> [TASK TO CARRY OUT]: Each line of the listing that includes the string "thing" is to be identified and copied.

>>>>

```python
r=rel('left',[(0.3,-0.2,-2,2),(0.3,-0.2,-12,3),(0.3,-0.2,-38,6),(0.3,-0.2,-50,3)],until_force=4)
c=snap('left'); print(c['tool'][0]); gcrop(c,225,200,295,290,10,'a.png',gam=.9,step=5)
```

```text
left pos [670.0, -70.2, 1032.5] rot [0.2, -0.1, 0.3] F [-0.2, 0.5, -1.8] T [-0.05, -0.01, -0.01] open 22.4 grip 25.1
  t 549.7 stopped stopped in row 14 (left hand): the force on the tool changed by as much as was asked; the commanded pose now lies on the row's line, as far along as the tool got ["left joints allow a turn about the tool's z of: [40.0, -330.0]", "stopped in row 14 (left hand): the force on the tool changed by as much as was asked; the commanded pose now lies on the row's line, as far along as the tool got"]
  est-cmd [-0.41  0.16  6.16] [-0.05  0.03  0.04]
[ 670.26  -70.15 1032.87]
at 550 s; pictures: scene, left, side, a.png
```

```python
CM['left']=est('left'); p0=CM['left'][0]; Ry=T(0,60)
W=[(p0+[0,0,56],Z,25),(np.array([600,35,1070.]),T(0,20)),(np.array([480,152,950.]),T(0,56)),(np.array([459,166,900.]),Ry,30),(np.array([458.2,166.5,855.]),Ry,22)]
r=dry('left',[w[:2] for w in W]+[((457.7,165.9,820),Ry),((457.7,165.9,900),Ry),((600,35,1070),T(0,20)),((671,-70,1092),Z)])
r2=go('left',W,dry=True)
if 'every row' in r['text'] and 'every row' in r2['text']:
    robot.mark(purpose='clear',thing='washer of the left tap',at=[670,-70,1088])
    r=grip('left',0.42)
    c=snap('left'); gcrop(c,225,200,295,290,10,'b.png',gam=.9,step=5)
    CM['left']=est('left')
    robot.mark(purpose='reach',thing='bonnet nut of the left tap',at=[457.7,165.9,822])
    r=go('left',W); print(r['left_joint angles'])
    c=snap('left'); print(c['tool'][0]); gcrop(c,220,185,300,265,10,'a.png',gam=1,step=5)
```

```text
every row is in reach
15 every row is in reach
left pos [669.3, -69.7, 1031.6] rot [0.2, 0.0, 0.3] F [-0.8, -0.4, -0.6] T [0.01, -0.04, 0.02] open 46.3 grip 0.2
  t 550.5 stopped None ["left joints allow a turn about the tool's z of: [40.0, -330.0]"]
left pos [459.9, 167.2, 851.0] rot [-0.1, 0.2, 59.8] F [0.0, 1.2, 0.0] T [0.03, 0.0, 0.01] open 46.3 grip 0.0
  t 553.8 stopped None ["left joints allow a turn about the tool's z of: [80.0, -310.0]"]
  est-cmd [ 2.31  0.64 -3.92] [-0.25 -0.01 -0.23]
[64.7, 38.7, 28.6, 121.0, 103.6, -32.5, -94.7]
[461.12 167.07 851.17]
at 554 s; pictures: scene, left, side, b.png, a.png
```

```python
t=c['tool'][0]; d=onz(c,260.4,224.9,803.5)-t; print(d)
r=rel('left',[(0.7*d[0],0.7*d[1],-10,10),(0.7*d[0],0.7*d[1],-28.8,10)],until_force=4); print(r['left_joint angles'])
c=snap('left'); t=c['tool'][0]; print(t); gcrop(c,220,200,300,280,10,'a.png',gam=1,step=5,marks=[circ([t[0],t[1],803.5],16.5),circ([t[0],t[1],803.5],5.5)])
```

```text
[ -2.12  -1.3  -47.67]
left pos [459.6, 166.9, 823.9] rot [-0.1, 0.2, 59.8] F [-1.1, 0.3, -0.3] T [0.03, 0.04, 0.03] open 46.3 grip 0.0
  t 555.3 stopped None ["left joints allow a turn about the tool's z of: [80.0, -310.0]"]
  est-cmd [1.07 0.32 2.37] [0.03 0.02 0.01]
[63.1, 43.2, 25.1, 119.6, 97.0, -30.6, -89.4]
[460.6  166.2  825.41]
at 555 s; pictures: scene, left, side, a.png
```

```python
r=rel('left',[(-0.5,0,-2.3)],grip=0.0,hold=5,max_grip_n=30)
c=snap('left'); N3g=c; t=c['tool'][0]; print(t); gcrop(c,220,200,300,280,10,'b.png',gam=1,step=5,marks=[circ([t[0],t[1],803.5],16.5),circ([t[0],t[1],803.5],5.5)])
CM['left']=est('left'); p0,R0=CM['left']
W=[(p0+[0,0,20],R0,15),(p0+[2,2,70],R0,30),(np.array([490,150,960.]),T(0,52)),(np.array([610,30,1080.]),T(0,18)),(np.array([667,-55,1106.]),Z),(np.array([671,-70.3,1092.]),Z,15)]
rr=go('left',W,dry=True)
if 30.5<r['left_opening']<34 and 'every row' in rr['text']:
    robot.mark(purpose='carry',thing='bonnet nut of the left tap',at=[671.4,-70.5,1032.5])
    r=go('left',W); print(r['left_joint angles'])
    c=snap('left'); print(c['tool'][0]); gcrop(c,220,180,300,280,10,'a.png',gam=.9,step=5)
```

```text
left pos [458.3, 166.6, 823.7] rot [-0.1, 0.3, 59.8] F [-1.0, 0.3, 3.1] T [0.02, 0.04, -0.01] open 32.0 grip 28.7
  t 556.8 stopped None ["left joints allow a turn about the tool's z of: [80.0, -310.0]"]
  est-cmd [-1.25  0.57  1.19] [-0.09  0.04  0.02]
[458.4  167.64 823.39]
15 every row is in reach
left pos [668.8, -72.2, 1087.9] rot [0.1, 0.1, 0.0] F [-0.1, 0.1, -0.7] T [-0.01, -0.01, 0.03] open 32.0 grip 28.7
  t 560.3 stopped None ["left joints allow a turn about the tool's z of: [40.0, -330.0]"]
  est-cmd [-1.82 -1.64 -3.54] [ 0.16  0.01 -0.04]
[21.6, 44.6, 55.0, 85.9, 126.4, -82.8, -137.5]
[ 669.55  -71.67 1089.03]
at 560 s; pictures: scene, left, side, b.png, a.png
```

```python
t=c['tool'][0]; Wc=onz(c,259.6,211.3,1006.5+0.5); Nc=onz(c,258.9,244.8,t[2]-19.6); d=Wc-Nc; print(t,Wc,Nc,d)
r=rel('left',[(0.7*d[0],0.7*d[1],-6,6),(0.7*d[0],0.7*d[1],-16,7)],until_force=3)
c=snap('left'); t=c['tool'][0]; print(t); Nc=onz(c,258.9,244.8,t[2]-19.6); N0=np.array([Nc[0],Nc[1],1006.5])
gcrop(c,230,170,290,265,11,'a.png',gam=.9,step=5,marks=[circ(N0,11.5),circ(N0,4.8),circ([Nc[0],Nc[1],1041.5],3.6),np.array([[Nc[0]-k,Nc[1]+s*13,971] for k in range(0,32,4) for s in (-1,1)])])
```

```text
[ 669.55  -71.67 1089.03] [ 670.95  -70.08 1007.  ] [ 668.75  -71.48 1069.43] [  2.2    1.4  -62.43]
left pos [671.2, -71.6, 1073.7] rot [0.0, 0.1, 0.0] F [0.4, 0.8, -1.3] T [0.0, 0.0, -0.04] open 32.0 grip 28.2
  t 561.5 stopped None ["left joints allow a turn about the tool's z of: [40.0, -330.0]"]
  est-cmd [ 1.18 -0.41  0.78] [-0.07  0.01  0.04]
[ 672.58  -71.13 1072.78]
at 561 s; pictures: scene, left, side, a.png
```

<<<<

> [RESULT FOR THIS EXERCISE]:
    robot.mark(purpose='clear',thing='washer of the left tap',at=[670,-70,1088])
    robot.mark(purpose='reach',thing='bonnet nut of the left tap',at=[457.7,165.9,822])
    robot.mark(purpose='carry',thing='bonnet nut of the left tap',at=[671.4,-70.5,1032.5])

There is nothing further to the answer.